Het ontdekken van verhalen
... Het verhaal van de rode appel ...
Er was eens een vader en een moeder met twee kinderen, een jongen en een meisje. De vader werkte in de velden, moeder verzorgd vee en stond op het punt naar huis te gaan. De twee kinderen waren het verzamelen van brandhout in het bos. De moeder had de eerste die met de bundel arriveerde beloofd een mooie rode appel.. Het meisje kon heel goed rennen en was altijd als eerste thuis; dus ze had altijd de appel.
Op een dag gingen ze naar het bos, De jongen werd boos en zei tegen het meisje dat hij hem moest helpen hout te verzamelen voor zijn bundel. Ze wilde het niet; dus pakte hij het touw en bond het meisje tegen een boom, en deze keer, hij kwam als eerste thuis met het bundeltje en vroeg zijn moeder meteen om de appel. De moeder had geen tijd om het hem te geven, ze zei dat hij haar zelf in de ark kon brengen (kluis, bahut). De jongen ging daarheen om de appel te halen. Toen hij de ark opende, Hij legde zijn hand en hoofd daarheen om de appel te pakken die op de bodem van de ark lag. Maar het deksel was erg zwaar en viel op degene van wie het hoofd werd afgehakt..
Wanneer de moeder Vu Dat, ze was erg bang voor haar man en ze vond dat ze hem het lichaam van de jongen niet moest laten zien; vanwege Dat, zij nam de leiding en al het andere, ze sneed ze in stukjes en gooide alles in de pot.
Toen het meisje uit het bos kwam, de moeder beval hem het vuur te gaan stoken. Deze ging daarheen, maar na een tijdje, ze ging het haar moeder vertellen: “Ik ga het vuur niet meer aanwakkeren”. “Maar waarom dan? " "Ik heb niet; er zit iets in de pot dat altijd zegt: ,Mijn zus, Je verbrandt me en je roostert me, Je verbrandt me en je roostert me.’ Dus stuurde de moeder haar niet langer om het vuur aan te wakkeren.

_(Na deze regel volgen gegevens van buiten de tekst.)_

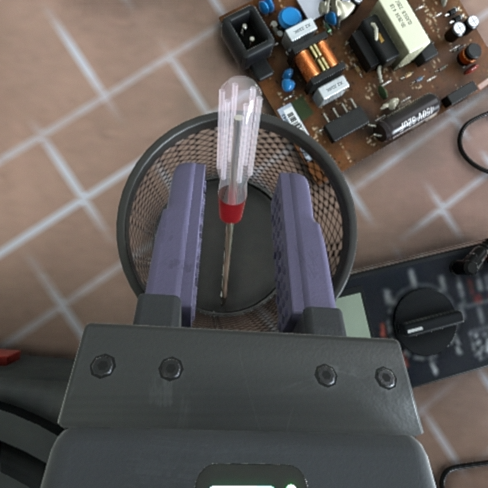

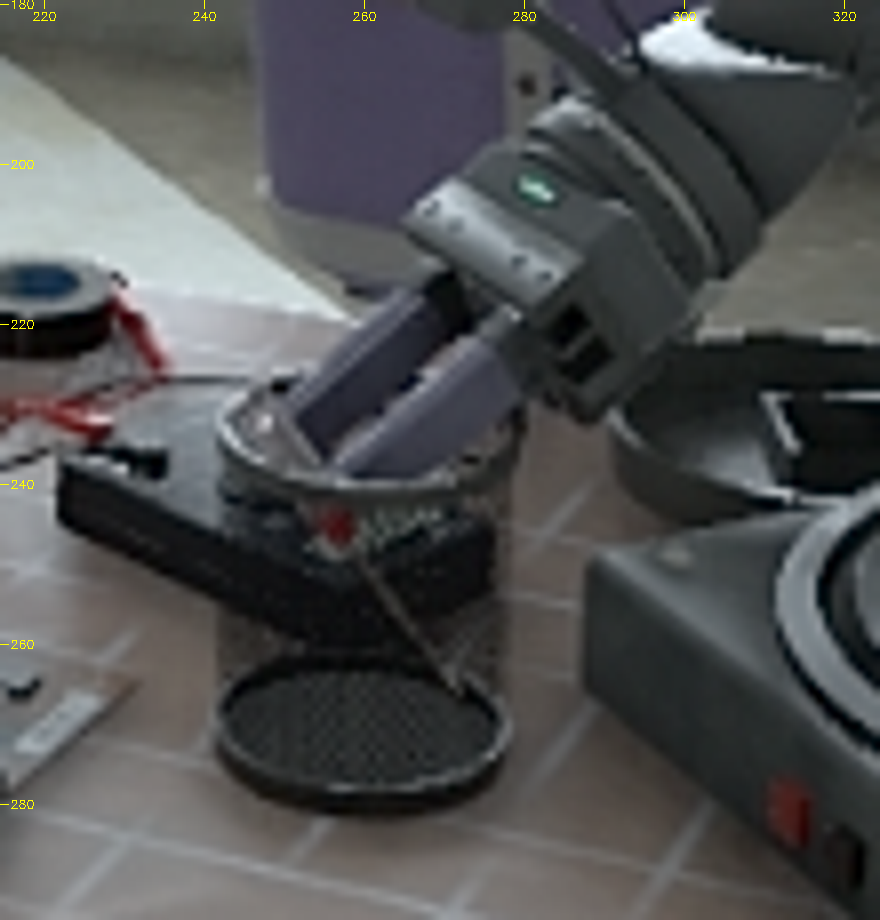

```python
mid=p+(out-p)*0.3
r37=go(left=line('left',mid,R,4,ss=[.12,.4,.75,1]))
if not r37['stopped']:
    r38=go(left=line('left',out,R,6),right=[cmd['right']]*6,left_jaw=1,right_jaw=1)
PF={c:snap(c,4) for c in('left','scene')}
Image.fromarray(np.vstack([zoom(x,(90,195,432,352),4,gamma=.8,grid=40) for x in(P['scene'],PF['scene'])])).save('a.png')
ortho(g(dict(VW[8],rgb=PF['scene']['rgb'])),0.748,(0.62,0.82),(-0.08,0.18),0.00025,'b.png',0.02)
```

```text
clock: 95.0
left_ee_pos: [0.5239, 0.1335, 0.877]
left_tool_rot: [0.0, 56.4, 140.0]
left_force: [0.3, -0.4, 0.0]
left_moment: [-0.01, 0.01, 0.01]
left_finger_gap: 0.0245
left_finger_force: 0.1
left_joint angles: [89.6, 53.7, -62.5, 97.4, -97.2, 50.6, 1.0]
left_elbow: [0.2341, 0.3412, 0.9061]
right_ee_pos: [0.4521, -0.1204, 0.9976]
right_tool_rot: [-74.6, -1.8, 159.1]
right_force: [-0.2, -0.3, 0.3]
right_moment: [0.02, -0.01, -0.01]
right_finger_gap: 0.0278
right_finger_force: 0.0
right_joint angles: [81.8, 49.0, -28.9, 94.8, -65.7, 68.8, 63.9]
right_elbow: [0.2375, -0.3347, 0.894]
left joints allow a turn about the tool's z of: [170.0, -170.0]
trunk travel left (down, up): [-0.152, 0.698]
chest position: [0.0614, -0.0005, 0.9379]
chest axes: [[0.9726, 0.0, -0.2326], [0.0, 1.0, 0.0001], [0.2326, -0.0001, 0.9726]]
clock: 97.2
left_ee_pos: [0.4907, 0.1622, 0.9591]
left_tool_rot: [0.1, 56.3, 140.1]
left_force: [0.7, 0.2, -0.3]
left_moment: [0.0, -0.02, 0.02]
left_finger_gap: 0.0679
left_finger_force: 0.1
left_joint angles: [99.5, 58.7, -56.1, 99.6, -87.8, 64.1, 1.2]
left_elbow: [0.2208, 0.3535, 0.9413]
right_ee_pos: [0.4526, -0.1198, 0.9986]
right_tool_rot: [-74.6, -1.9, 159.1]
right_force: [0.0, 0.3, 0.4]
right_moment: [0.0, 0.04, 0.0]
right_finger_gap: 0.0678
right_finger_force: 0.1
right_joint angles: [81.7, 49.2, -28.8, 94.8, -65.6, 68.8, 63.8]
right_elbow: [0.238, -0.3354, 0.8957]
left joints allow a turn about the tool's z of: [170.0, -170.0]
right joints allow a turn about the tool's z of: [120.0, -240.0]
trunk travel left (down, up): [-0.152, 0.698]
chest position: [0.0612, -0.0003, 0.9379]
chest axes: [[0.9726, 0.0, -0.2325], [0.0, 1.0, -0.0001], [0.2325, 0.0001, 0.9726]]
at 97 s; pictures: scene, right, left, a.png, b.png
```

Toen het diner tot in de perfectie bereid was, ze stuurde de dochter om het avondeten naar de vader te brengen. Of, toen ze ver weg was, voordat je het veld bereikt, er was een grote torrent zonder brug. Er was die dag meer water dan normaal; en het kind huilde: ze kon niet door de torrent komen. Plotseling zag ze een arme bedelaar die het haar vertelde: "Mooi meisje, wat draag je in dit blikje?? »
"Oh ! niet veel. »
Maar de arme man vroeg hem om nog een kans: “Je moet zeggen wat je draagt; als je het niet zegt, Ik laat je niet de stroom oversteken.’
Maar ze wilde het niet zeggen, omdat de moeder had verboden het diner te laten zien; maar toch uiteindelijk, ze haalde het deksel van het blikje en liet de inhoud zien.
Dus nam hij het meisje mee naar de overkant van de rivier en vertelde het haar:
‘Je zult het aan de vader vertellen, als hij klaar is met eten, laat hem de botten zo hoog gooien als hij kan.’
Dus kwam ze in het veld en zei tegen de vader, toen hij klaar was met eten, om de botten in de lucht te gooien. Maar plotseling viel er een grote steen op het hoofd van de vader en thuis viel er ook nog een grote op het hoofd van de moeder.. Maar op het hoofd van het meisje daalde eenen mooie kleine kroon.